Schäuble critica forma como Grécia tem lidado com crise de refugiados

Schäuble, que ao longo da crise da dívida grega entrou várias vezes em confronto com o governo helénico, volta agora a criticar o país

O ministro alemão das Finanças criticou novamente a Grécia, desta vez pela forma como o país está a lidar com a crise de refugiados e migrantes. Segundo Wolfgang Schäuble, a Grécia tem ignorado as regras que obrigam os migrantes a pedir asilo no primeiro país da União Europeia a que chegam.

Em causa está também a incapacidade grega para controlar as fronteiras, um problema que já levou a agência de controlo de fronteiras europeia Frontex a aceitar reforçar a sua presença até ao final do mês.

Schäuble, que ao longo da crise da dívida grega entrou várias vezes em confronto com o governo helénico, volta agora a criticar o país, dizendo que o tribunais alemães já decidiram várias vezes que que os refugiados não podem ser enviados de volta para a Grécia, porque não serão tratados de forma humana naquele país. "Os gregos não podem culpar os outros pelos seus problemas, também devem olhar para o que podem melhorar", disse, em declarações ao diário Bild am Sonntag.

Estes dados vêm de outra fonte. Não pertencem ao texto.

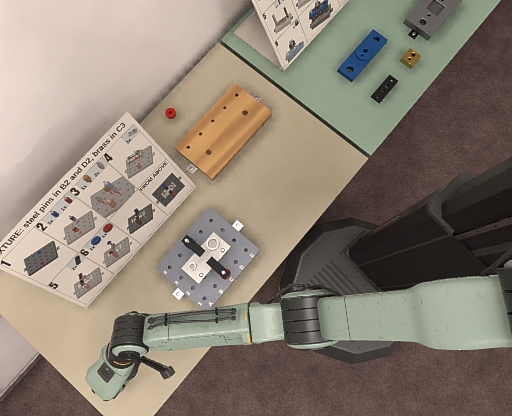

O ministro alemão disse ainda que a Alemanha está disponível para aumentar despesas militares alemãs. "Devemos libertar mais meios para as iniciativas comuns de defesa europeias", referiu Schäuble

De acordo com o governante, a afluência recorde de refugiados na Europa implica um compromisso reforçado por parte da Alemanha "em matéria de política externa e de segurança", a fim de ajudar a União Europeia a "estabilizar" o Médio Oriente. "Isto vale igualmente para África", acrescentou.

"Em última análise, o nosso objetivo deve ser um exército europeu comum. Os meios afetos aos 28 exércitos nacionais poderão ser melhor utilizados se estiverem reunidos", afirmou Schäuble.

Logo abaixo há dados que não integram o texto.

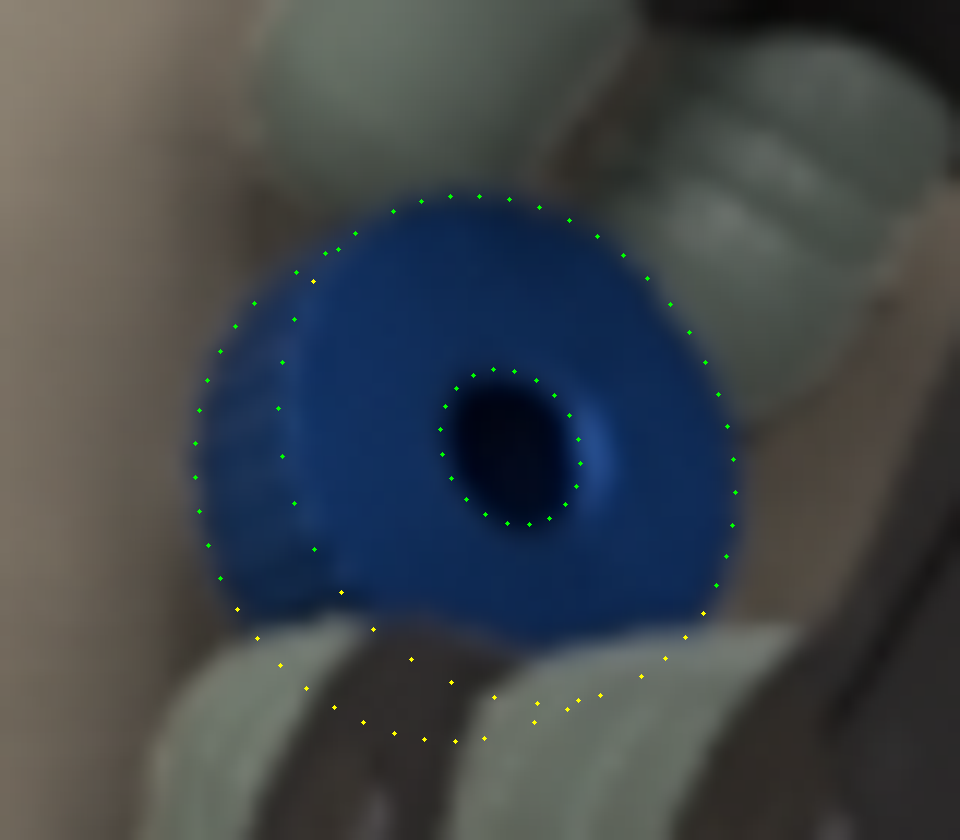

Em relação à distribuição dos requerentes de asilo na União Europeia, o ministro alemão apelou à indulgência dos países mais reticentes em acolher refugiados.

"Os países da Europa de Leste também devem acolher refugiados, mas menos do que a Alemanha [mais de um milhão só este ano]", defendeu Schäuble, sustentando que a Europa poderá sair "reforçada" da crise atual e deu "um passo importante" ao concordar em proteger as suas fronteiras externas.